Perbaikan gizi dalam bentuk pemberian makanan tambahan (PMT) untuk anak bergizi kurang, penderita gizi buruk, dan stunting harus memperhatikan kualitas makanan yang diberikan dan durasi pemberian makanan tambahan agar anak penderita masalah gizi “naik kelas” menjadi bergizi normal. Makanan tambahan di posyandu jangan lagi hanya secangkir kacang hijau atau sebutir telur
Kader posyandu harus mendapatkan insentif yang layak, sehingga mereka lebih antusias berpartisipasi menuntaskan persoalan gizi di tingkat masyarakat. Kader perlu mendapat pelatihan secara rutin agar pengetahuan gizinya meningkat dan pemahamannya tentang makanan tambahan untuk anak balita menjadi lebih baik. Ketrampilan mengolah makanan untuk anak balita harus diajarkan sehingga anak-anak di posyandu memperoleh hak yang sama dengan peserta didik yang menjadi sasaran makan bergizi gratis.
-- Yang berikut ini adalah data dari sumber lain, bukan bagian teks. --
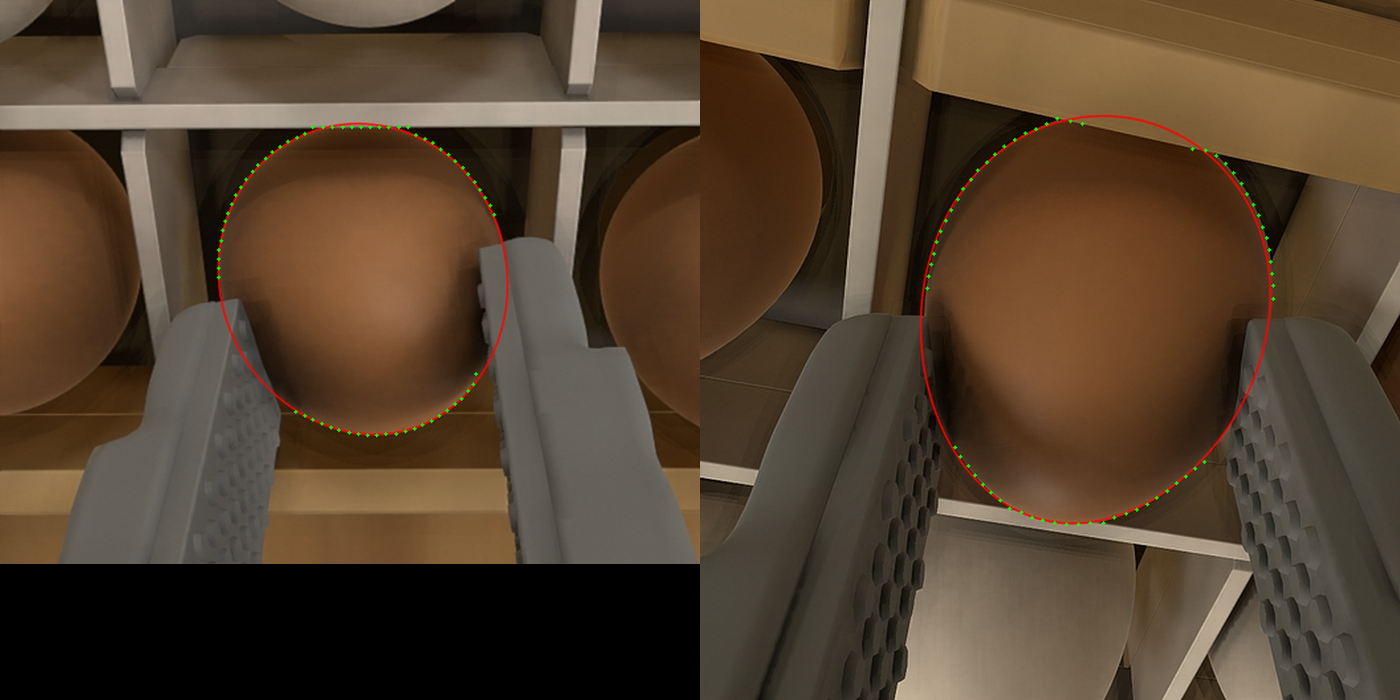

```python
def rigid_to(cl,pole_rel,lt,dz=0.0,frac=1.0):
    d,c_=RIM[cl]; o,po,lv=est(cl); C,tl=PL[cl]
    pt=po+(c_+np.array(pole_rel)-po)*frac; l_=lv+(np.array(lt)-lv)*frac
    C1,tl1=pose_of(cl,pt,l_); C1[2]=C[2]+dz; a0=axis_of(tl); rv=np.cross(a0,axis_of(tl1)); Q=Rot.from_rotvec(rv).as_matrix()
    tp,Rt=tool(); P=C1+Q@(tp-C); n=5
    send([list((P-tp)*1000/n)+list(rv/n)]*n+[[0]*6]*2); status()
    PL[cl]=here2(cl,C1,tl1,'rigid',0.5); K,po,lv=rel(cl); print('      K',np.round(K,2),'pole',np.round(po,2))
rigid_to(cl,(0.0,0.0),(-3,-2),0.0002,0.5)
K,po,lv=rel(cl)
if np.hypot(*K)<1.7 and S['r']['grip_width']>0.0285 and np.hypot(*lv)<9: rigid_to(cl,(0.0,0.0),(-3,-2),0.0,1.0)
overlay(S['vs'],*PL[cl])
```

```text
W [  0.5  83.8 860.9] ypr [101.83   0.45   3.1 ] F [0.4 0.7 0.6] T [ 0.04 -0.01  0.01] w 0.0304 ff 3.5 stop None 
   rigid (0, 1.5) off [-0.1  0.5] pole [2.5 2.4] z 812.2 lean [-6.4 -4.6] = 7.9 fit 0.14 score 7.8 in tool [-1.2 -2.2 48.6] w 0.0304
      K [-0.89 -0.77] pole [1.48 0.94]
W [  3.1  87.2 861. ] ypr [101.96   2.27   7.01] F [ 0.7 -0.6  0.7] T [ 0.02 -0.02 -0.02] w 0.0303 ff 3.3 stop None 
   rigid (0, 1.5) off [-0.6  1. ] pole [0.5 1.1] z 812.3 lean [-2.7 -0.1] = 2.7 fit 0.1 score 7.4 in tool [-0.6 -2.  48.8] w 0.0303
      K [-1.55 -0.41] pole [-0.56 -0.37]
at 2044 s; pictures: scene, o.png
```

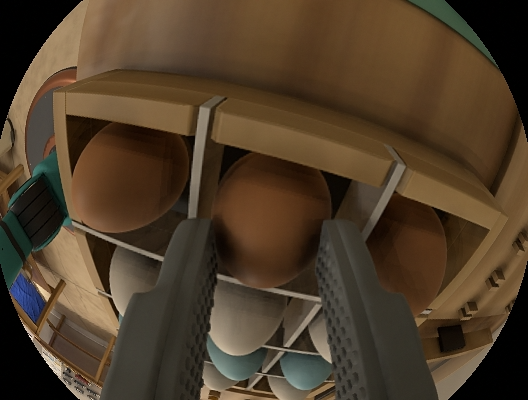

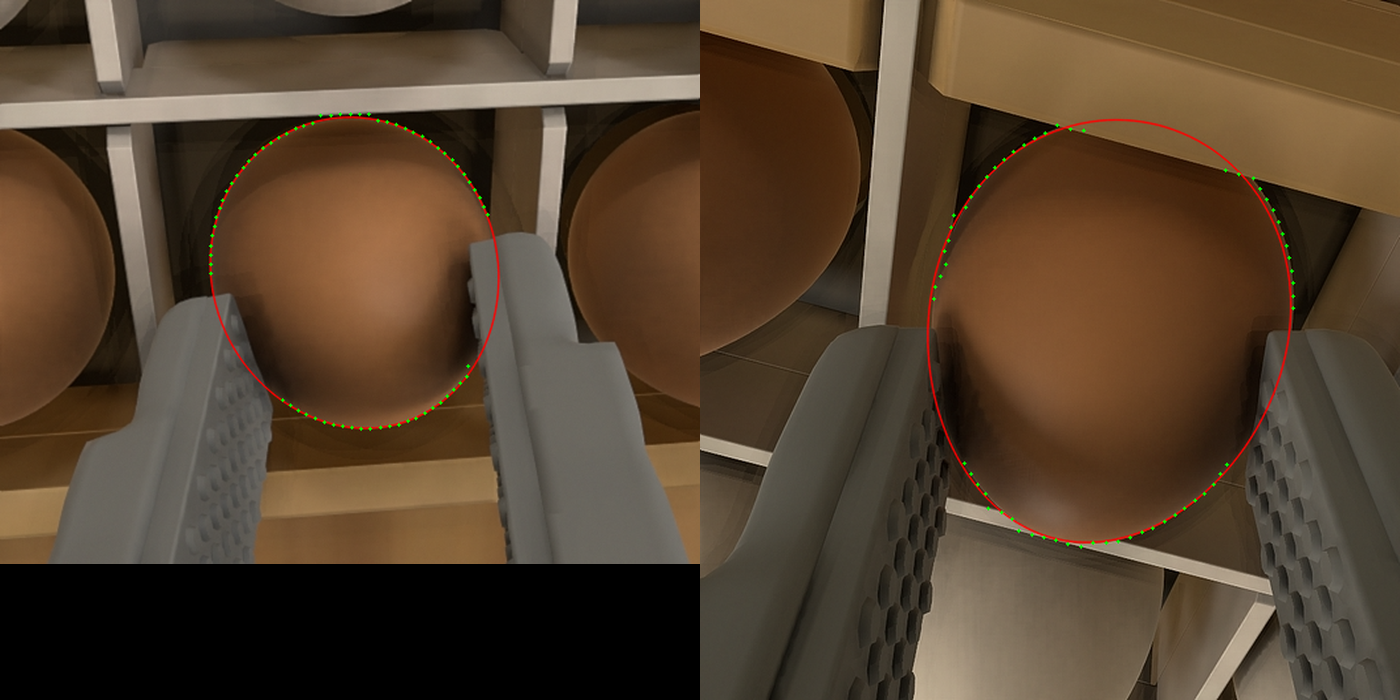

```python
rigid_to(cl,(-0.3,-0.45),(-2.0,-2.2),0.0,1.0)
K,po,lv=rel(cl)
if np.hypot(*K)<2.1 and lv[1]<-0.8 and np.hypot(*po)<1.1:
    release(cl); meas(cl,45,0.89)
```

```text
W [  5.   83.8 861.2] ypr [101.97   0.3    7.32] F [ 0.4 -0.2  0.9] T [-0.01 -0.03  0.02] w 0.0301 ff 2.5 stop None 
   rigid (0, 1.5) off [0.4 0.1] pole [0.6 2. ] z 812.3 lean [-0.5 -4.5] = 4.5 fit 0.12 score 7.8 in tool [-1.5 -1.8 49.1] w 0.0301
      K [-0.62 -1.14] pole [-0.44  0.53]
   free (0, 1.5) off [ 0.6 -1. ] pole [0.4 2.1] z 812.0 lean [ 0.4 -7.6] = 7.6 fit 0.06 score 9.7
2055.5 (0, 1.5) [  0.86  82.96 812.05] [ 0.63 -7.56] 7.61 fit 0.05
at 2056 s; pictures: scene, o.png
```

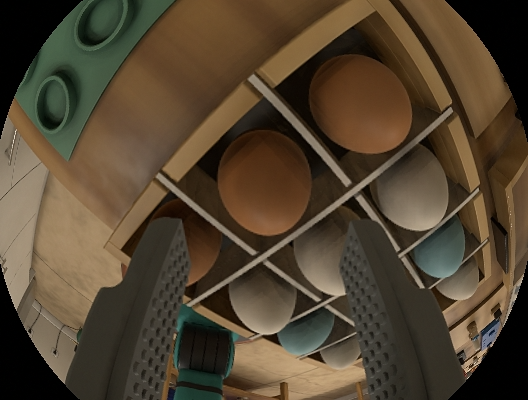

Sebagai penutup, idealnya implementasi program makan bergizi gratis ini dilakukan secara bertahap di beberapa propinsi pada tahun pertama. Lesson learned pada tahun pertama disempurnakan dan dijadikan pembelajaran tahun berikutnya untuk sasaran yang lebih luas yaitu di level nasional.
Dalam empat bulan mendatang Badan Gizi Nasional harus sudah menyiapkan implementasi program makan bergizi gratis yang akan mulai dilaksanakan pada awal 2025. Oleh karena itu, berbagai skenario implementasi makan bergizi gratis harus diujicobakan dan dinilai kelayakannya untuk diterapkan. Kita tunggu kiprah Badan Gizi Nasional untuk memperbaiki kualitas SDM bangsa Indonesia.